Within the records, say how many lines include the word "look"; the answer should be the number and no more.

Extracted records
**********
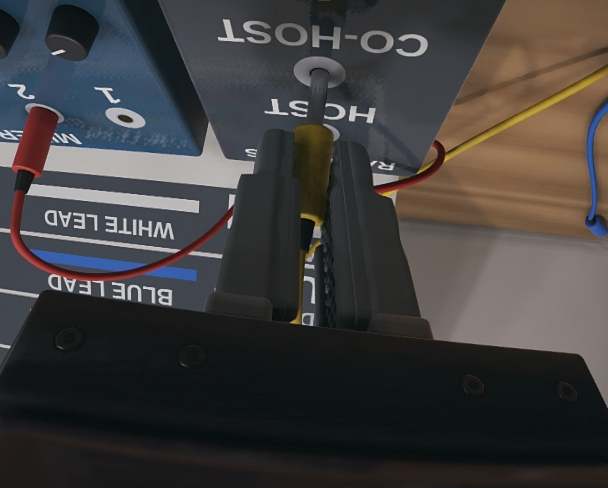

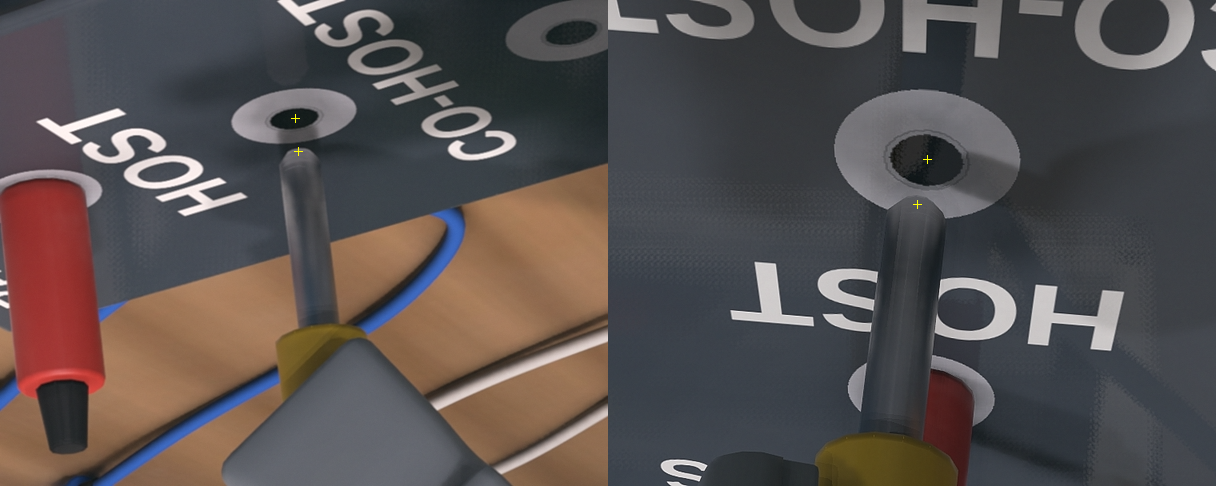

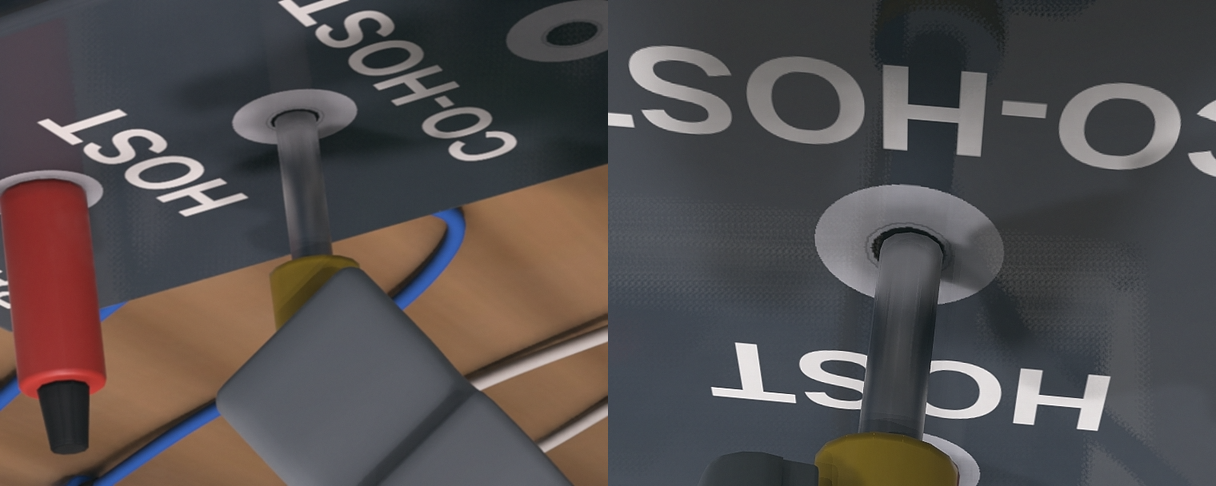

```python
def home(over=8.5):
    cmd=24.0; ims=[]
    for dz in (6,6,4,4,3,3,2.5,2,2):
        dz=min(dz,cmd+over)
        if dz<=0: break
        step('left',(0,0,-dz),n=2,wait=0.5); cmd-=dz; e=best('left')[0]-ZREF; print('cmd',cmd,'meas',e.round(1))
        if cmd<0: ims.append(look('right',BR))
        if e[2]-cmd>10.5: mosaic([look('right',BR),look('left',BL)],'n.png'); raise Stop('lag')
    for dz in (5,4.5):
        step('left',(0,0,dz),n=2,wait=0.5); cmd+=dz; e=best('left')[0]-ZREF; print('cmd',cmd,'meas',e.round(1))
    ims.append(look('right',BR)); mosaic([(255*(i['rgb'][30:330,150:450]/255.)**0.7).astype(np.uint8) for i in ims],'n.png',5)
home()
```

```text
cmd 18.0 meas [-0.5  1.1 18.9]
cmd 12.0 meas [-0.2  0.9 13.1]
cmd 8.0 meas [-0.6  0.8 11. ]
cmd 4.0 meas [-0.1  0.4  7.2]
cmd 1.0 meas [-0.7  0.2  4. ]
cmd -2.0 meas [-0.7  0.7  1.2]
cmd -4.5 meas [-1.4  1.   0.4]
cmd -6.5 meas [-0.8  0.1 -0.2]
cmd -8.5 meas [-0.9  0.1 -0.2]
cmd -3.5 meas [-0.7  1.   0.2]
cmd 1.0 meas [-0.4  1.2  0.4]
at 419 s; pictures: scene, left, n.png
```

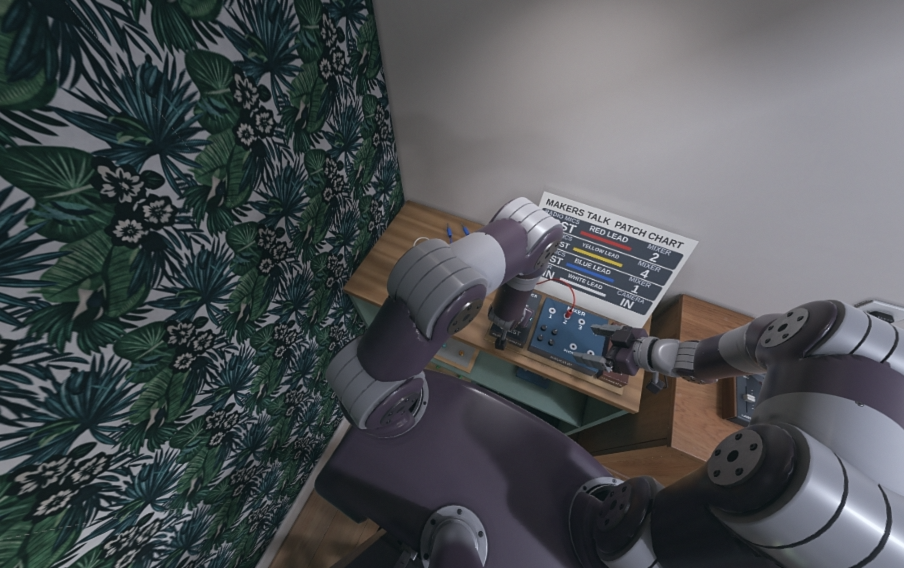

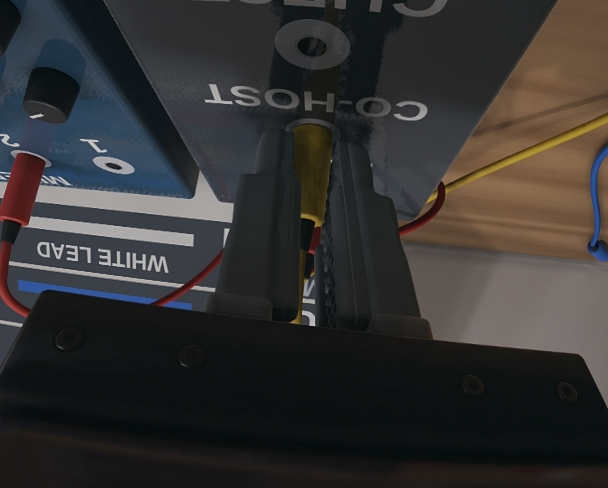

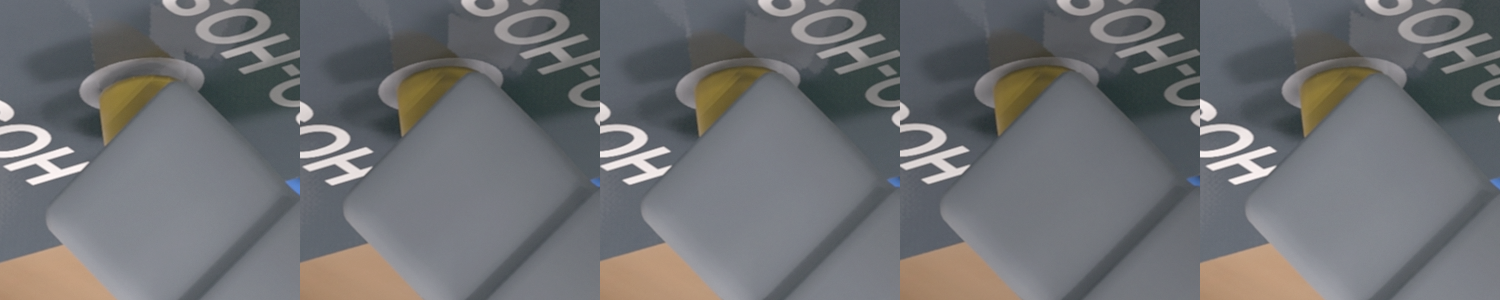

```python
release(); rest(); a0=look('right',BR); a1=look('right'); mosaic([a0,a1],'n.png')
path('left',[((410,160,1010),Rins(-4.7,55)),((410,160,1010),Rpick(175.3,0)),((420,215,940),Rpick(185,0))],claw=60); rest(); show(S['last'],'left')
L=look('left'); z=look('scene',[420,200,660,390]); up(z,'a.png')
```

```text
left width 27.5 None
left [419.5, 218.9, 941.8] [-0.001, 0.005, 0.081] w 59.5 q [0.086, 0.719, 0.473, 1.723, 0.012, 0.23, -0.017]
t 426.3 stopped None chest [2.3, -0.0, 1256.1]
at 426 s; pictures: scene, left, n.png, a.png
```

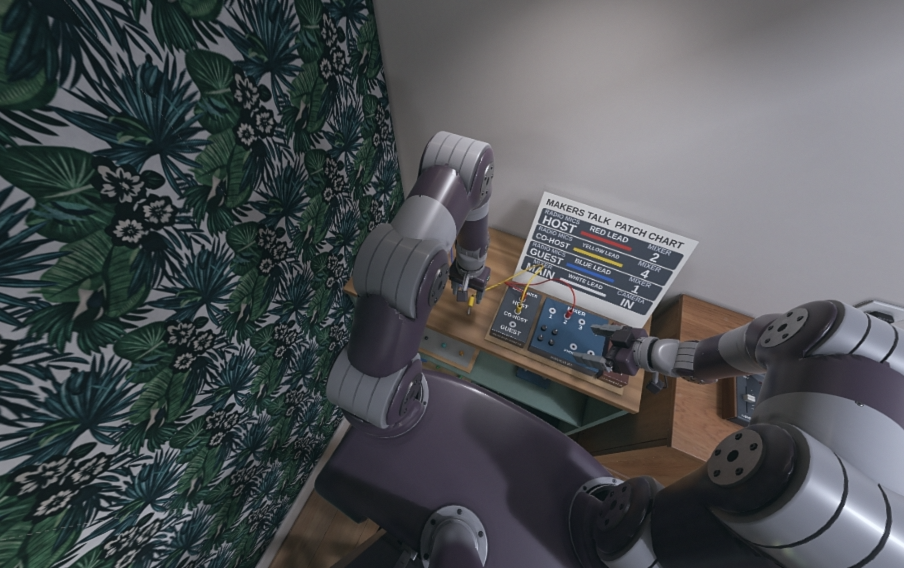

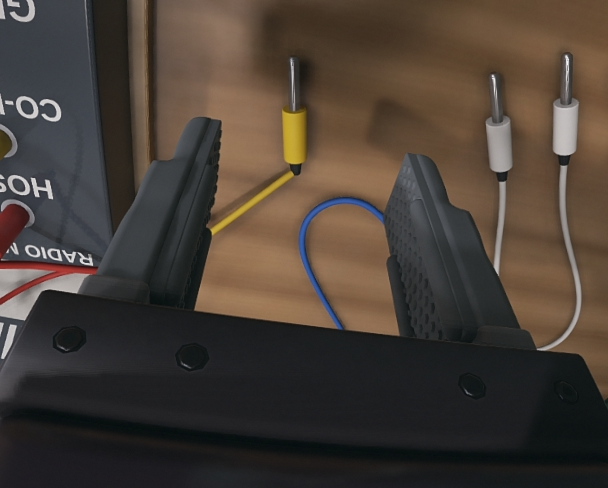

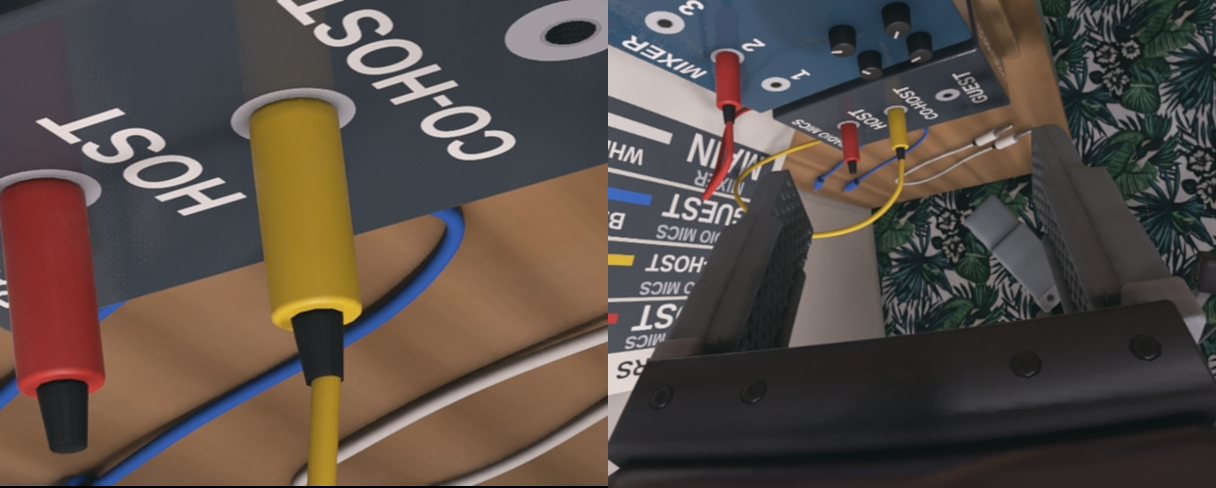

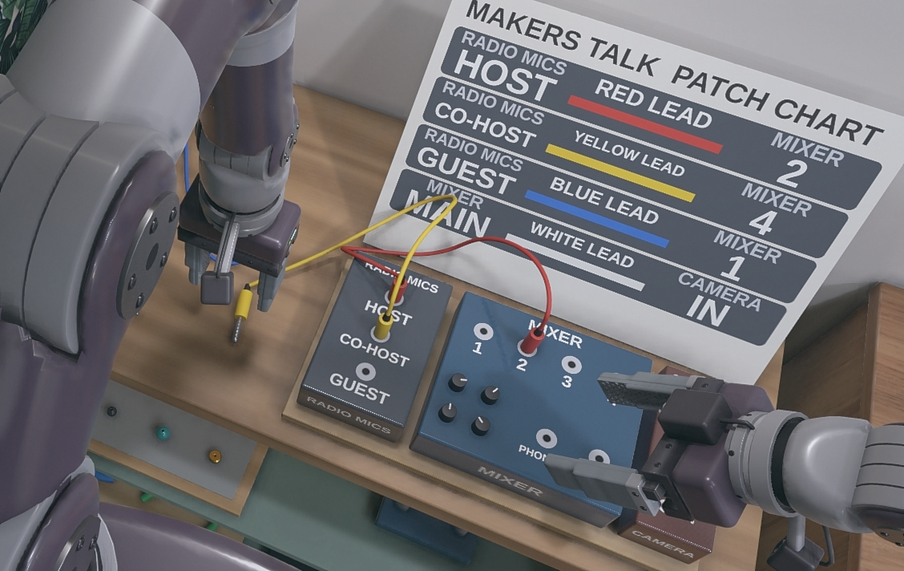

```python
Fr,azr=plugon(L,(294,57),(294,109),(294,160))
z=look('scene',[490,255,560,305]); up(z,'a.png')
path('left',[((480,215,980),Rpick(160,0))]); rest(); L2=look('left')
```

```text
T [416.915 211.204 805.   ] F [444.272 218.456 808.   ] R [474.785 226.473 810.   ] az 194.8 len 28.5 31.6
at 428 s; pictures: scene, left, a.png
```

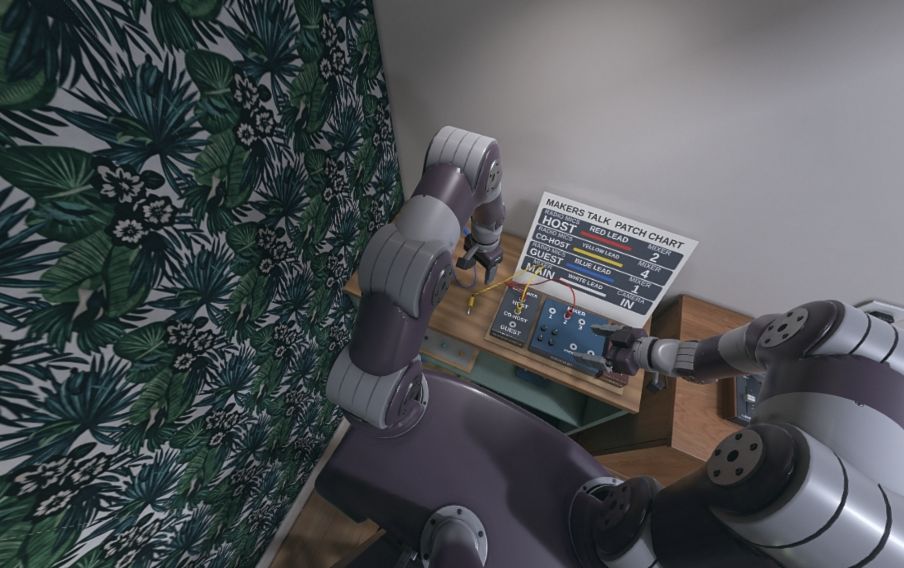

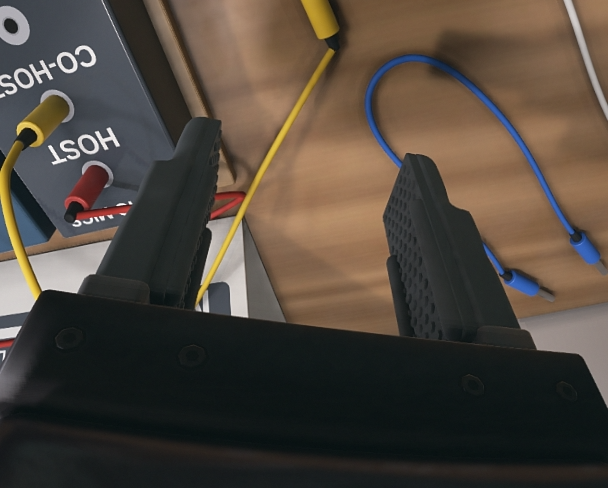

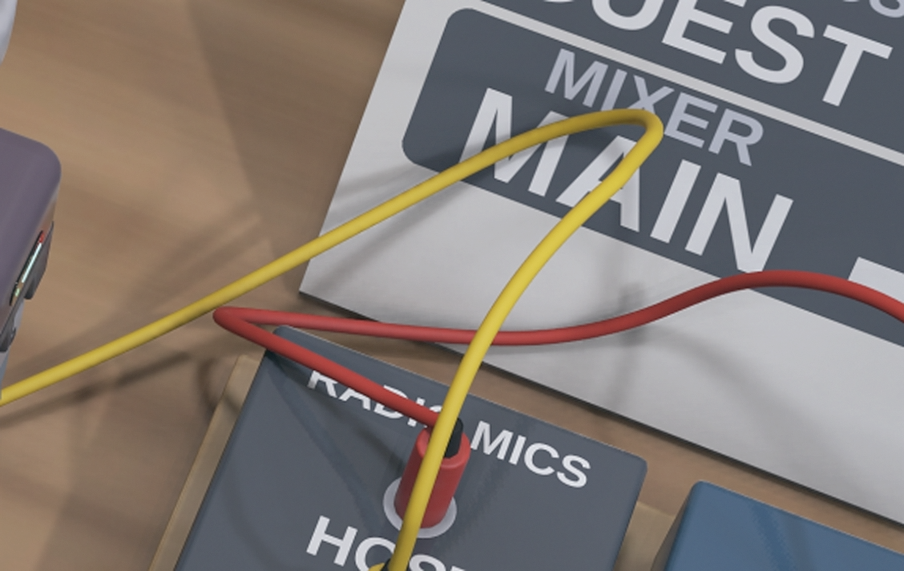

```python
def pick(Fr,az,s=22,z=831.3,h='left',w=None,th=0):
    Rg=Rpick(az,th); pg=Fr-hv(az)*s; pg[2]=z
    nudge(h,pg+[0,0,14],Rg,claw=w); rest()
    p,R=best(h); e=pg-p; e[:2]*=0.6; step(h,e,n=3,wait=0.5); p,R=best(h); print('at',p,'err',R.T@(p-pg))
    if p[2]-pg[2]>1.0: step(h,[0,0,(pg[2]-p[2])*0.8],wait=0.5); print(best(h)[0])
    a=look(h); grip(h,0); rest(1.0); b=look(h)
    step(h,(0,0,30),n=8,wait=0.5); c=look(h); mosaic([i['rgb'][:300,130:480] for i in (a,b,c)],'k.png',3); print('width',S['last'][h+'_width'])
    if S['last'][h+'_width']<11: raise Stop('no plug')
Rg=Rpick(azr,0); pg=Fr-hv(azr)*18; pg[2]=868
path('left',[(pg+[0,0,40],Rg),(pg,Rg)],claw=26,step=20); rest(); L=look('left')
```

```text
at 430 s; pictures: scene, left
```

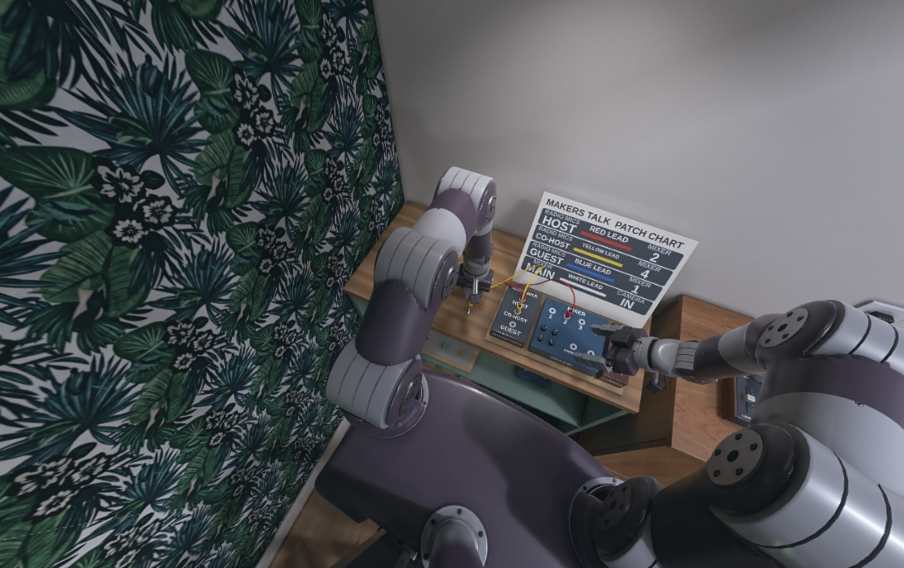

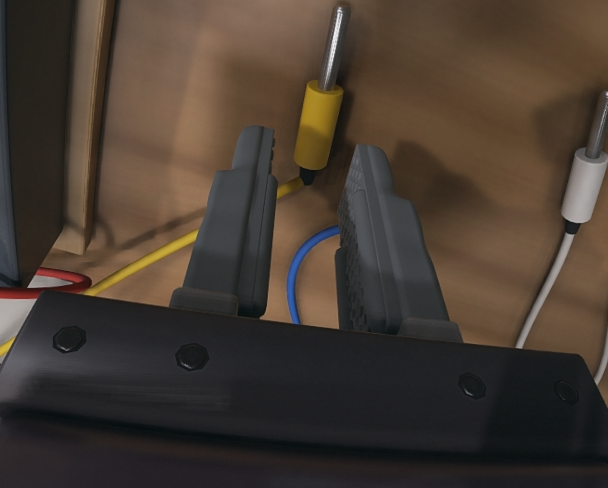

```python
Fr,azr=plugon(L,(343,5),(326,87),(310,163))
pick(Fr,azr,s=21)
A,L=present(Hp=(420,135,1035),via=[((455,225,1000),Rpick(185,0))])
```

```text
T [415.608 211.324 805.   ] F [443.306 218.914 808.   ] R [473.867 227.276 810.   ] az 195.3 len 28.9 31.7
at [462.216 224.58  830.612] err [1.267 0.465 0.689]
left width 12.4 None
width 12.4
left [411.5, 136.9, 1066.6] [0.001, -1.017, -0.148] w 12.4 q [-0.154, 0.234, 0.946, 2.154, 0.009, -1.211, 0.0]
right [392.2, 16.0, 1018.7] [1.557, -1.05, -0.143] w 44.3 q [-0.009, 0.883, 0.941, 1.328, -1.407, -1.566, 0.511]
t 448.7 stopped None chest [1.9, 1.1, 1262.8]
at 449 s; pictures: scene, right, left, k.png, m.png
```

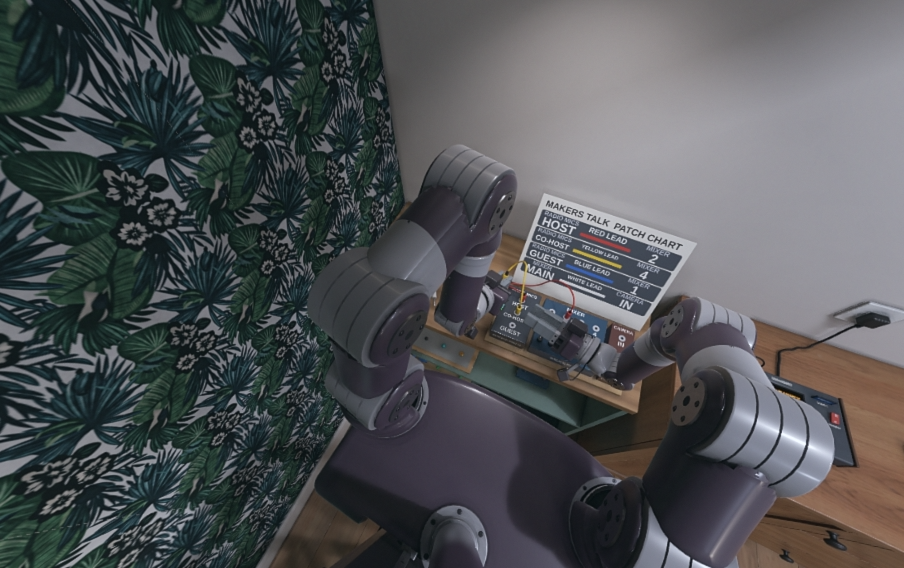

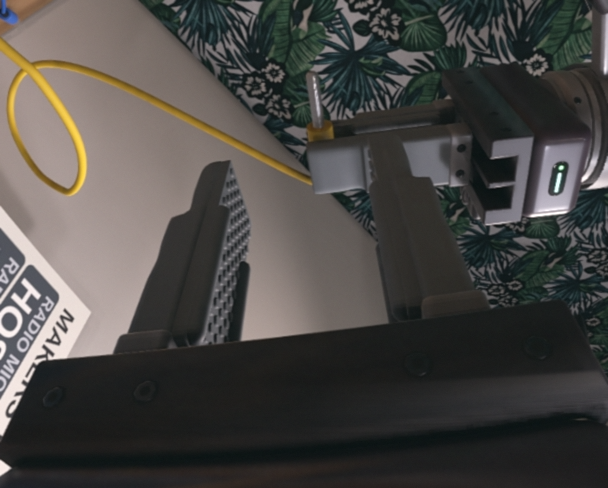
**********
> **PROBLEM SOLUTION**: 10